|LO, TIMOTHY - University Of Toronto|
|BASTEDO, PATRICK - University Of Toronto|
|GUTTMAN, DAVID - University Of Toronto|
|DESVEAUX, DARRELL - University Of Toronto|
Submitted to: Plant Signaling and Behavior
Publication Type: Peer Reviewed Journal
Publication Acceptance Date: 12/17/2013
Publication Date: 1/31/2014
Citation: Lewis, J.D., Lo, T., Bastedo, P., Guttman, D.S., Desveaux, D. 2014. The rise of the undead:Pseudokinases as mediators of effector-triggered immunity. Plant Signaling and Behavior. 9:e27563.

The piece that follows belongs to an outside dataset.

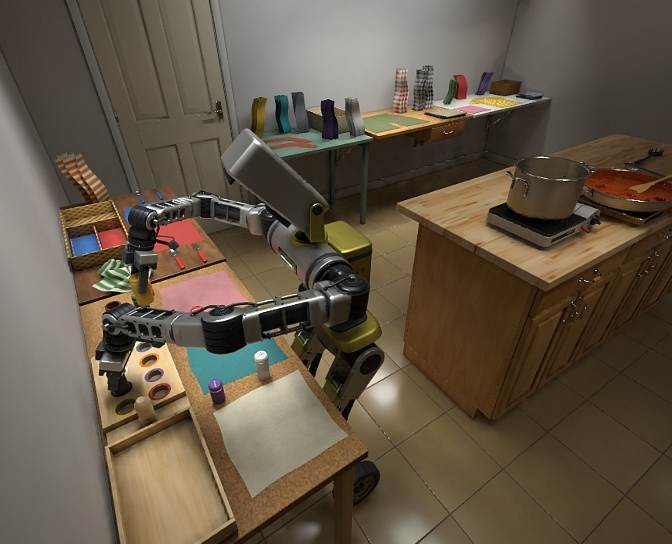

Interpretive Summary: Pseudomonas syringae is a bacterial pathogen that infects more than 100 plant species. P. syringae causes disease by injecting type III effector proteins into the plant. Recognition of specific type III effector proteins results in a rapid immune response that protects the plant from further infection. We identified an Arabidopsis thaliana pseudokinase ZED1 that is required for the recognition of the Pseudomonas syringe HopZ1a effector. We describe the role of kinases in the recognition of different effectors in the HopZ/YopJ/AvrRxv family. We present models of effector recognition in plants, and suggest that pseudokinases may act as decoys that trap effectors and allow immune recognition by the plant.
Technical Abstract: Pathogens use effector proteins to suppress host immunity and promote infection. However, plants can recognize specific effectors and mount an effector-triggered immune response that suppresses pathogen growth. The YopJ/HopZ family of type III secreted effector proteins is broadly distributed in bacterial pathogens of both animals and plants. These effectors can either suppress host immunity or elicit defense responses depending on the host genotype. In a recent report, we identified an Arabidopsis thaliana pseudokinase ZED1 that is required for the recognition of the Pseudomonas syringae HopZ1a effector. Here we discuss the role of ZED1 in HopZ1a recognition, and present models of effector recognition in plants. We draw parallels between HopZ1a and YopJ effector proteins, and between ZED1 and other immunity-related kinases that can be targeted by pathogen effectors.